Eye-closing is another one. I have had instructors tell me to close my eyes, and I have decided not to. Sometimes, they seem to get pushy. This pushy behavior is extremely detrimental and triggering, and I’ve stopped going to certain instructors and studios if their approach is too pushy.

Feeling an "authority figure" present

This does exist in the yoga community—the idea that you must follow your instructor no matter what they say. There’s something there that I don’t agree with or participate in. My yoga journey is about discovering myself and unearthing my trauma, and this involves boundary-setting.

As a person with trauma, the strict idea that I must do whatever my instructor says calls me back to how trapped I feel in my abusive relationship. I do not agree with this approach. If I have to leave, I will leave. I do not do it to be disruptive, but to prove to myself that I am not trapped, and that I am safe and free.

Having a protocol in class is always a good sign...I do not agree with classes that demand you not leave.

Unexpected Meditations

I feel yoga instructors must divulge the point of their meditations first. I have been on a meditation journey more than one where the end restored some lost memory that I did not was restored in that moment.

Unexpected meditations can be very psychologically damaging. They can throw me off for a whole week or more.

I am hesitant to do any meditation if I don’t know what it is or what it’s for. I usually listen to the instructions and then do the meditation on my own time, if I feel like it. Or, perhaps, with another person.

Fast breathing

When an exercise calls for fast breathing, I opt out. Fast breathing raises my anxiety and quickly puts me into a state I need to claw myself out of with calm breathing. Now, I opt out of the fire breathing. Perhaps someday I can explore this aspect, but it’s not yet safe for me. Restorative, relaxing yoga is what I need at the moment.

Inversions, back bends, and other poses that can trigger attacks

Just like certain poses release stress and anxiety, other poses can trigger those emotions.
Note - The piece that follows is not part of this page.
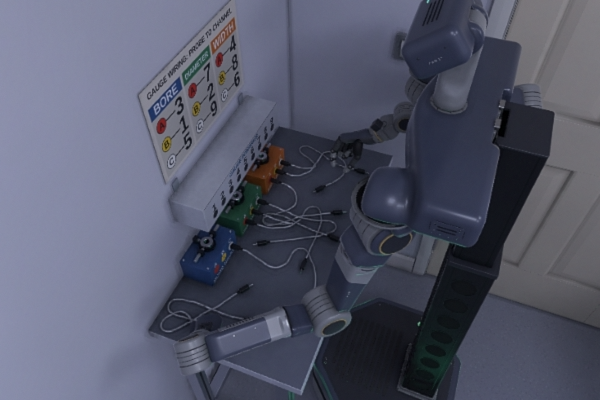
Some instructors act like they know you better than you know you, and I'm here to tell you that this is not true. If you know a particular pose will trigger you, you have every right not to do it, and not to go along with it. You can revisit the issue on your own time when you feel safe.

What is the right path?

An instructor is guiding you through your practice, but ultimately, it's your practice. You can take or leave whatever is being offered. If an instructor is too pushy, there will be others. There will be other practices, other studios, and other guides who will fit what you need.